The run-up to the highs and the year-end pullback in the crypto market reflected a familiar mix of risk sentiment, adoption, macroeconomics conditions, and geopolitics.
On the supportive side, demand in the crypto market during the year was particularly boosted by publicly traded companies accumulating digital assets and by traditional investors gaining exposure through the U.S.-listed Bitcoin and Ethereum exchange-traded funds (ETFs).
Many of the corporate buyers fall into what are often called Digital Asset Treasury (DAT) companies, where the core playbook is to raise capital with the explicit aim of building large crypto positions, most often in Bitcoin. Based on our estimates, these firms acquired roughly $56.4 billion worth of the five largest cryptocurrencies, including Bitcoin, Ethereum, XRP, BNB, and Solana, in 2025, compared with roughly $23.0 billion the year before.
Chart 1: Monthly Net Buying of Digital Asset Treasurys by Asset

Within this cohort, the largest player remained Strategy, previously called MicroStrategy. Strategy acquired a total of 226,100 bitcoins in 2025 for a total amount of $22.6 billion, down from 2024, when it acquired 257,250 bitcoins for $21.9 billion.
By the end of 2025, Strategy held 672,500 bitcoins, worth about $58.9 billion, versus 446,400 bitcoins at the end of 2024, worth about $41.6 billion at that time. The year-end holdings of 2025 represent roughly 3.36% of all bitcoins in circulation.
Chart 2: Strategy’s Bitcoin Holdings

Alongside corporate accumulation, the relatively new U.S.-listed Bitcoin and Ethereum exchange-traded funds (ETFs) were also an important driver, with net inflows of $21.3 billion and $9.7 billion, respectively, in 2025.
Much of that demand likely came from more traditional investors who prefer a regulated ETF wrapper to holding crypto directly. The flows of these ETFs also tracked price action closely.

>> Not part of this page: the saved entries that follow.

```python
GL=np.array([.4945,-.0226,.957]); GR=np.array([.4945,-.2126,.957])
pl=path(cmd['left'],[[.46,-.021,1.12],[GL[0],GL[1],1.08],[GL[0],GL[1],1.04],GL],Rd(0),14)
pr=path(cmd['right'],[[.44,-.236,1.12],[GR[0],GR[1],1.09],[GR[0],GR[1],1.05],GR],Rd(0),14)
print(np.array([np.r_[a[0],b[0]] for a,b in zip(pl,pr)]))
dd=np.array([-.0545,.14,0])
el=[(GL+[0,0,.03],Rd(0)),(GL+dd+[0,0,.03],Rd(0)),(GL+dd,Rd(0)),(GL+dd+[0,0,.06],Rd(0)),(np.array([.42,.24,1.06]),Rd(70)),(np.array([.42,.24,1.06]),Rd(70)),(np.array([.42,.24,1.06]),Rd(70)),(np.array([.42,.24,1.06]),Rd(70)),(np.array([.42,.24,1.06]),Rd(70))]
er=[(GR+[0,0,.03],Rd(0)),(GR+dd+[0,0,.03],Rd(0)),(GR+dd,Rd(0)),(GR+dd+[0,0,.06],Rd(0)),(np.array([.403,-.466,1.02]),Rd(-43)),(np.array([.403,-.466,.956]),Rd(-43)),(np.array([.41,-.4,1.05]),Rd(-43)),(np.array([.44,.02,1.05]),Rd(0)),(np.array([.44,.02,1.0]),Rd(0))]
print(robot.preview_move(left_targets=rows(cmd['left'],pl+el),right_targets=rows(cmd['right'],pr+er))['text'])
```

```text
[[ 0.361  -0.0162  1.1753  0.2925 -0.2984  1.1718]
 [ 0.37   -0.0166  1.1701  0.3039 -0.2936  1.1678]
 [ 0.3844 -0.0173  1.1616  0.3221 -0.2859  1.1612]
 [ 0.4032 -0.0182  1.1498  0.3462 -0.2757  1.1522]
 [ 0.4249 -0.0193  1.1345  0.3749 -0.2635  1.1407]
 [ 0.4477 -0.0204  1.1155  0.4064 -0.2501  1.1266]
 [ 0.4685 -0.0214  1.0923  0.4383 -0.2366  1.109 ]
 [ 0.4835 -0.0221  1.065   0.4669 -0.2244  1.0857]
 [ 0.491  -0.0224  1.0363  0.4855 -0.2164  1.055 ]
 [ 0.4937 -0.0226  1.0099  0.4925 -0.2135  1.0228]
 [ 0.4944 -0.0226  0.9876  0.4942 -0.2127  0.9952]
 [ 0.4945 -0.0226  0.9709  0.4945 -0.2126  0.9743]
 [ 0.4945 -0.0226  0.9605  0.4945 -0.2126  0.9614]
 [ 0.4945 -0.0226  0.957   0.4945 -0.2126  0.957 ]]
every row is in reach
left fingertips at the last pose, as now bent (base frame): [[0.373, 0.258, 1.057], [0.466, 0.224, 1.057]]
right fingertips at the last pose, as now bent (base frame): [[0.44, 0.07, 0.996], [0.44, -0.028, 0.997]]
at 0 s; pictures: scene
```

For example, the funds posted net outflows in the final two months of the year, a period when both Bitcoin and Ethereum also struggled.
Chart 3: Monthly U.S. Bitcoin and Ethereum ETFs Net Flow

One additional tailwind for prices, particularly in the autumn, was the shift in U.S. monetary policy. The Federal Reserve (Fed), the U.S. central bank, cut its policy rate for the first time in 2025 in September by 0.25 percentage points (0.25%), and followed up with further cuts of the same size in both October and December.
Chart 4: U.S. Dollar and EURO Interest Rates

Earlier, the European Central Bank (ECB), the euro area’s central bank, lowered the euro interest rate four times, also by 0.25% each time. In broad terms, lower rates reduce the reward for holding cash and can improve the relative appeal of higher-risk assets, including digital assets.
Beyond the adoption trends we discuss later, these dynamics are, in our view, the main reasons the crypto market held up as well as it did through much of 2025. Still, the market tone shifted after mid-October, and prices weakened into year-end.
A key driver of the subsequent decline was likely the market’s continued belief in a so-called four-year cycle. In past crypto cycles, the market has often peaked roughly every four years, then spent an extended period consolidating or declining.
By late 2025, a growing share of participants appeared to believe the cycle’s high was already behind us, assuming the four-year cycle still holds. Whether that view is right is sometimes secondary. Once enough of the market trades as if the top is in, sentiment softens, positioning turns defensive, and selling pressure builds.
Chart 5: The Crypto Market’s Four-Year Cycle

The overall risk sentiment across asset classes also deteriorated late in the year. We see that in the Volatility S&P 500 Index, commonly called the VIX. The VIX measures the market’s expected volatility derived from S&P 500 options and is widely treated as a fear gauge for U.S. equities. In 2025, the VIX rose in October and November, and that kind of risk-off impulse often spills into crypto.
Chart 6: Volatility S&P 500 Index (VIX)

The fear backdrop in equities, and in crypto as well, appeared driven by several factors, including concerns about the sustainability of the AI-linked equity rally, U.S.–China tensions, particularly around tariffs, and uncertainty tied to the record-long U.S. government shutdown.
There was also a more crypto-specific concern around corporate treasury vehicles. When the market capitalization of these firms, including Strategy, trades near or below the value of their crypto holdings, they can have a financial incentive to sell assets to support redemptions or otherwise close the valuation gap. For example, Strategy traded at or below the value of its Bitcoin holdings for much of late last year. Even if actual selling remains limited, as it largely did last year, the perceived overhang can still weigh on sentiment.
It is also worth remembering that 2025 started with a high hurdle. Sentiment still reflected post-election euphoria after Donald Trump’s victory in the U.S. presidential election, which likely pulled forward optimism and made it harder for crypto to deliver incremental positive surprise. At the same time, AI-linked equities may have absorbed a portion of the speculative risk budget that might otherwise have rotated into digital assets.